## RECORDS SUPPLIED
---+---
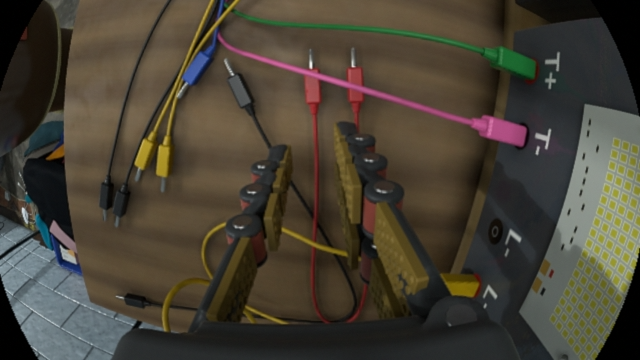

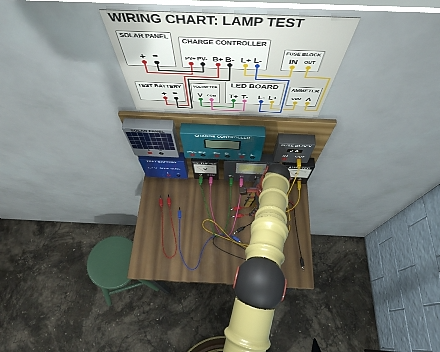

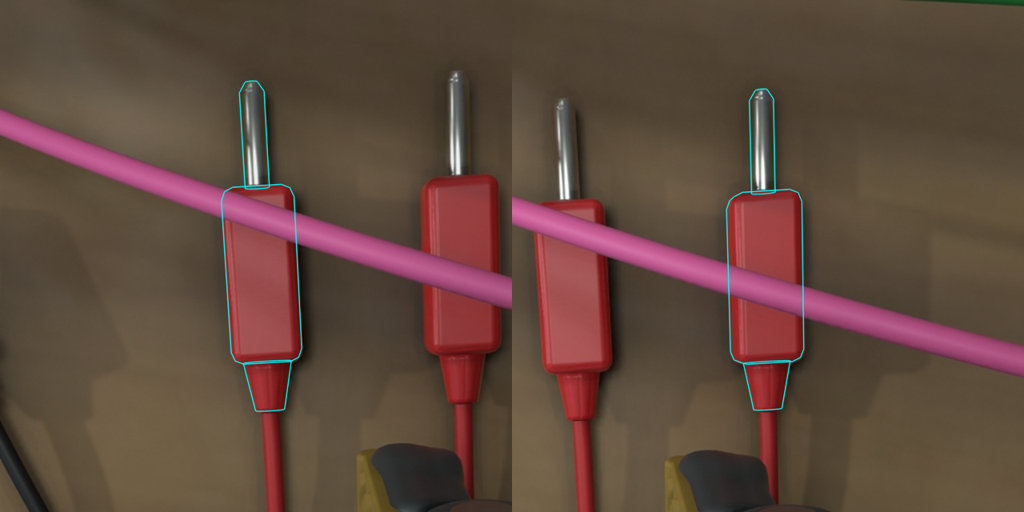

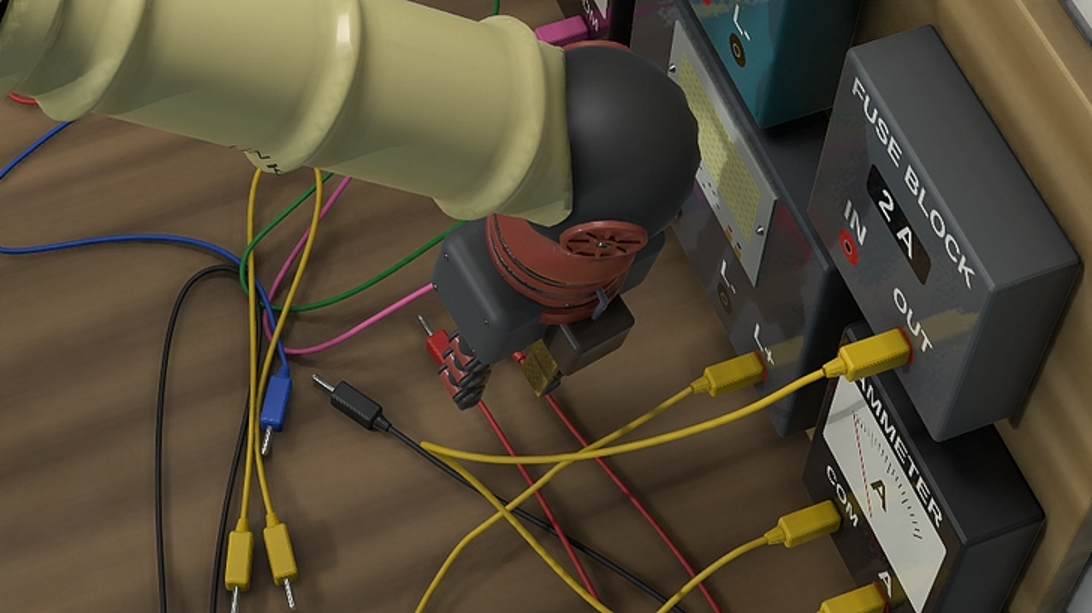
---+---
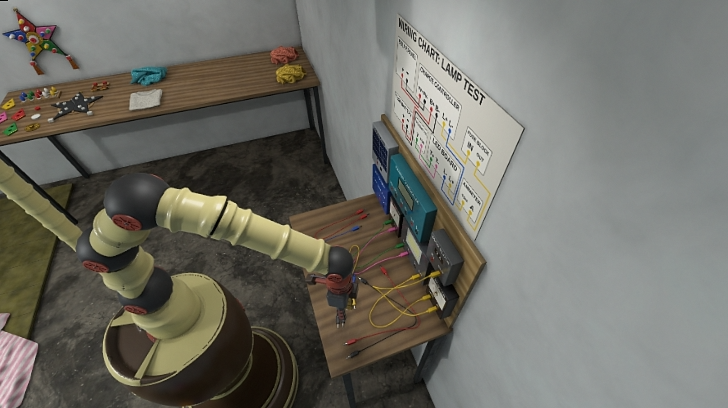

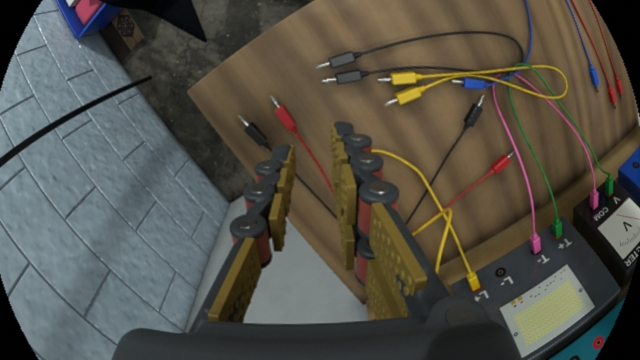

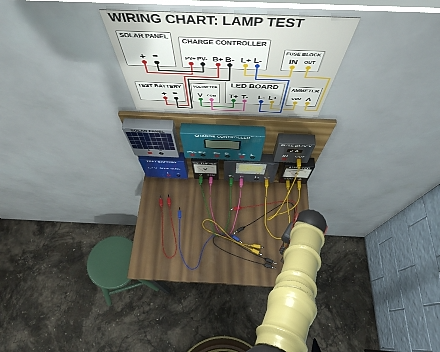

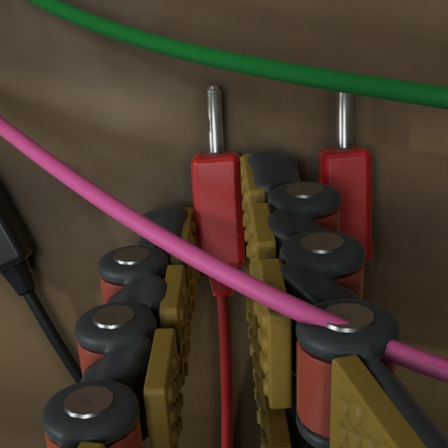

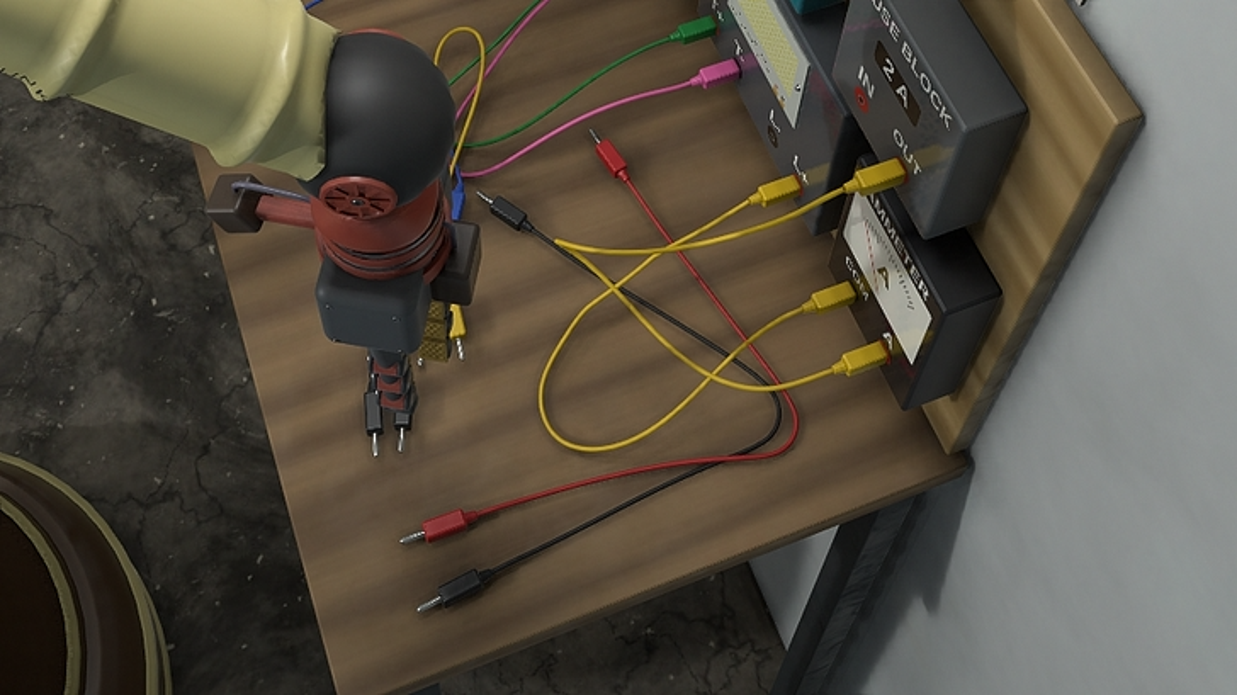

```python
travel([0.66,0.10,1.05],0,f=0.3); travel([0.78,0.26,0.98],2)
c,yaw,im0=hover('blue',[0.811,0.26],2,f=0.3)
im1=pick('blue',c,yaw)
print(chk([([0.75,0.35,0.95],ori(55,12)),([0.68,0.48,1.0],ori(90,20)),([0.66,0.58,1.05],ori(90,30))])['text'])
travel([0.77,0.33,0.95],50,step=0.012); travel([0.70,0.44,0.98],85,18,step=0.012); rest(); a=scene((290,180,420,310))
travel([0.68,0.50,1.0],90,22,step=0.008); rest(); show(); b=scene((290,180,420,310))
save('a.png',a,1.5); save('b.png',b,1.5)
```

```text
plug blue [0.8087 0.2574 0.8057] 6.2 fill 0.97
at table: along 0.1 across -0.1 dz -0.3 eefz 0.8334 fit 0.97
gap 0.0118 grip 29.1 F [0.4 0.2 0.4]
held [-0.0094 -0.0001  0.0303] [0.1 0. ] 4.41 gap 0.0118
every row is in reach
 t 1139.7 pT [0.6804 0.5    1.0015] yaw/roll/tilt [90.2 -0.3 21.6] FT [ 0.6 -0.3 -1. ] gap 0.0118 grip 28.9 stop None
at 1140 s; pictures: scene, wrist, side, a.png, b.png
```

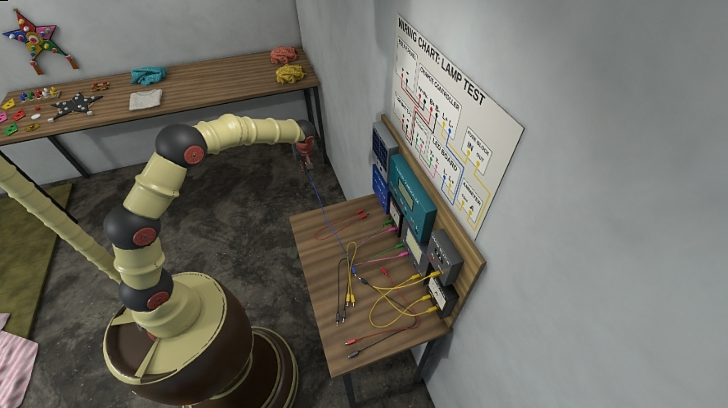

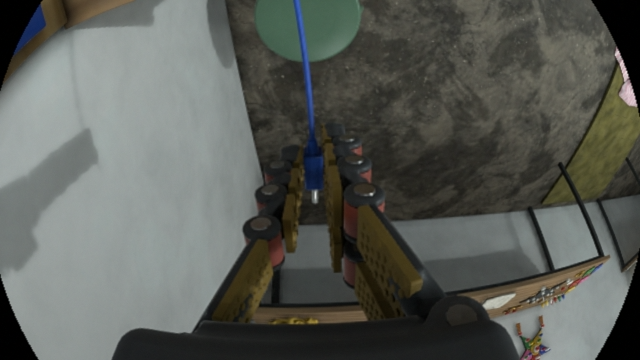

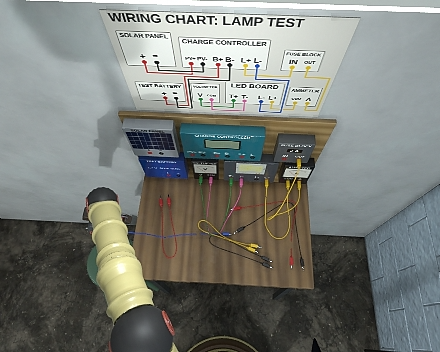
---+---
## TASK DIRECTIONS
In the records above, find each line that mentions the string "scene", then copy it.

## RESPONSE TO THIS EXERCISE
travel([0.77,0.33,0.95],50,step=0.012); travel([0.70,0.44,0.98],85,18,step=0.012); rest(); a=scene((290,180,420,310))
travel([0.68,0.50,1.0],90,22,step=0.008); rest(); show(); b=scene((290,180,420,310))
at 1140 s; pictures: scene, wrist, side, a.png, b.png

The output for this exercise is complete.